Gender Queer Metaphors and Similes

Gender Queer Metaphors and Similes

The Myth of Hardwiring

We often speak of ourselves as having certain instinctual behaviors as being hardwired into our DNA. This may be true in some sense, but it is most assuredly not true in others. One of those elements of humanity in which the truth of hardwiring is turning out to be an enormously misunderstood myth is related to gender. The damage, however, is already done as the expectations of these myths contribute to anxiety know as gender dysphoria:

“I feel like there are all these wires in my brain which were supposed to connect body to gender identity and sexuality. But they’ve all been twisted into a snarled mess.”

Pronoun Trouble

For most of its history, the classic cartoon where Daffy Duck identifies the root cause of Elmer Fudd continuing to shoot him in the face as “pronoun trouble” the very idea of the trouble with pronouns being related to identifying males and females would have been laughable. But here we are many decades later and “pronoun trouble” has become a central means of revealing how language has been a far more dominant force in constructing and defining gender than actual science:

“Getting called `she’ feels like discovering a rock stuck in my shoe. Or getting scratched by the tag at the back of my shirt.”

Hogwarts and Menstruation

Over a very short time, the author learns to read and experiences the onset of puberty. The ability to read seems to happen overnight which is very much in keeping with the content of the book responsible. Learning to deal with the ramifications of menstruation will prove to be much more time-consuming:

“By morning something magical had happened. I had become a reader. A much less welcome change was just around the corner.”

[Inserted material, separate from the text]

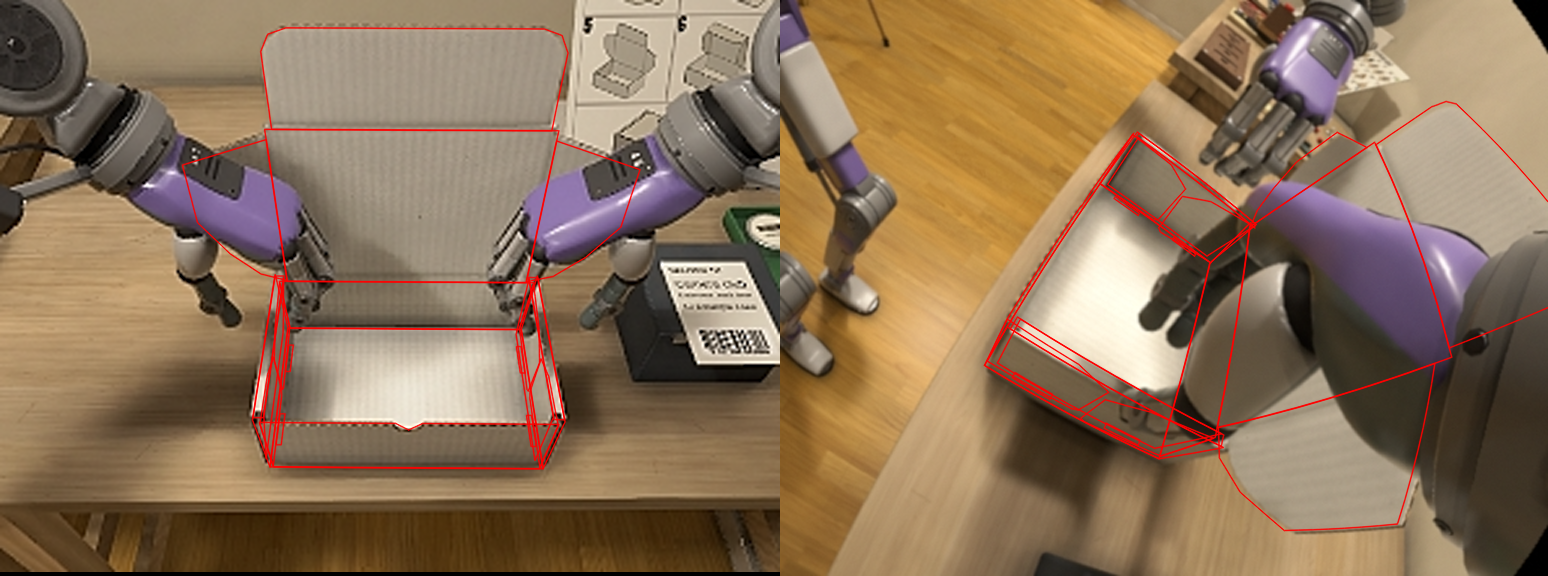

Flaxen and Waxen but not Knotted or Polka-Dotted

By the time the author gets a very first professional haircut, the hair has grown well in excess of 14 inches. It is time to make a statement with the long, beautiful hair. No longer desiring to have it long, straight, snaggy or shaggy, a severe shortening is order. The idea is to make it look less girly, but this desire must be conveyed through code:

“Can you make it not too grown up?* Like, kind of boyish?*

*(not too feminine) *(kind of gay)

One Direction

Some people have been disturbed by the content of this book. So disturbed that they have successful fought to have it removed from schools or banned from libraries. The odd part is that none of these attacks on the books cite the most disturbing section as cause for concern: the author’s willing leap into the darkness of going ga-ga over the music of One Direction to the point of writing 100,000 words of fan fiction about the members:

“Before I knew it, I had been sucked into the fandom.”